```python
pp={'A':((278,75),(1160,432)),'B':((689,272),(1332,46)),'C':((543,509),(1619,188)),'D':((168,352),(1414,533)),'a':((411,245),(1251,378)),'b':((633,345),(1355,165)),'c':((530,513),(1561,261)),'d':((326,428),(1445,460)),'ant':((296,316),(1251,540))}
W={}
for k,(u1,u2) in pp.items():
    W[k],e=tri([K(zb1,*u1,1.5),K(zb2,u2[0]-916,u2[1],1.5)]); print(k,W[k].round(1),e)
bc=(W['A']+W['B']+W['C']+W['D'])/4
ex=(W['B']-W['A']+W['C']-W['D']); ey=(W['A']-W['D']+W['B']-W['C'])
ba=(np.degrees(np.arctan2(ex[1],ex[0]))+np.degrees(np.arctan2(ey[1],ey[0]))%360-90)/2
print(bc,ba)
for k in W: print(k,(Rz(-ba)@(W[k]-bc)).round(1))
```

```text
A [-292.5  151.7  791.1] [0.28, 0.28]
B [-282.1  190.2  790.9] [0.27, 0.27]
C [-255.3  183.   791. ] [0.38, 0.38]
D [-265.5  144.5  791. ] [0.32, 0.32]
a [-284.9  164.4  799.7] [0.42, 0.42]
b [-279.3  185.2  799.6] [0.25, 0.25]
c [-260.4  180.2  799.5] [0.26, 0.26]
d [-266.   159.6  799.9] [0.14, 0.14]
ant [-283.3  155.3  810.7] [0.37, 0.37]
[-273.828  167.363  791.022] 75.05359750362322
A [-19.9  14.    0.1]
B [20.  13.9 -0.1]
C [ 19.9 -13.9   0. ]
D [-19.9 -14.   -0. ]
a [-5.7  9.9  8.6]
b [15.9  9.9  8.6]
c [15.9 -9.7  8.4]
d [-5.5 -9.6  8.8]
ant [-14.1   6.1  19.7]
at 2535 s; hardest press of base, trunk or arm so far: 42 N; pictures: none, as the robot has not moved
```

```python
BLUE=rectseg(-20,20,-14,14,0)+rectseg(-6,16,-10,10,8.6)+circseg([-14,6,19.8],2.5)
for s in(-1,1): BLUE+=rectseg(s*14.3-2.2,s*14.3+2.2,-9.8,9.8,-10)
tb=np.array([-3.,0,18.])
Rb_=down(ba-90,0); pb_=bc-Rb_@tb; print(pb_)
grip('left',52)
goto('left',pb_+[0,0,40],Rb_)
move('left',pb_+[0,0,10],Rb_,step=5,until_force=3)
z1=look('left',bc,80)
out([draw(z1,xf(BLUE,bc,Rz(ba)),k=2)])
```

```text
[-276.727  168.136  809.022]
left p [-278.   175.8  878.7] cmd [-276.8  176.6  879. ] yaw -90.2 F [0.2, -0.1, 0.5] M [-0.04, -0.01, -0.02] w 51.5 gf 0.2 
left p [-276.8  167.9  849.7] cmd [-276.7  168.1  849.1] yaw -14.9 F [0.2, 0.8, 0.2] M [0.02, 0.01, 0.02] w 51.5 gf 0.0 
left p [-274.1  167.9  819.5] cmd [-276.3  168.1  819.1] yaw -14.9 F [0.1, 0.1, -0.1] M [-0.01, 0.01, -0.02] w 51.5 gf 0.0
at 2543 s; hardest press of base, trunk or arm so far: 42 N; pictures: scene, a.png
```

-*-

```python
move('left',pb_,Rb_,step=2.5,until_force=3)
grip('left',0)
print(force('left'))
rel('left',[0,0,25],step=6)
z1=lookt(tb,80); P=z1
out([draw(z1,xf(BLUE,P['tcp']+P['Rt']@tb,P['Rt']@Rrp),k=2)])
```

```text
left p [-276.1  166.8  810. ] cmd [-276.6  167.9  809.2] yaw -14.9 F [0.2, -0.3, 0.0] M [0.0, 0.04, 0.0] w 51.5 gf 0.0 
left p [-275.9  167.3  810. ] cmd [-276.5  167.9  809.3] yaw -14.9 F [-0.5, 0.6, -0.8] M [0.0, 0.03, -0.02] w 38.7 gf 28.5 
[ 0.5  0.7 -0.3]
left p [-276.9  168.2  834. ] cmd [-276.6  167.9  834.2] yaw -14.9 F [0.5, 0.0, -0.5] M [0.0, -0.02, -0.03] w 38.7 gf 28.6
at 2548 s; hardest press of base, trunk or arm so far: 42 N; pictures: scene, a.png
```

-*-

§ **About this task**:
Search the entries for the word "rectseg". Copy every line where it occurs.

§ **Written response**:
BLUE=rectseg(-20,20,-14,14,0)+rectseg(-6,16,-10,10,8.6)+circseg([-14,6,19.8],2.5)
for s in(-1,1): BLUE+=rectseg(s*14.3-2.2,s*14.3+2.2,-9.8,9.8,-10)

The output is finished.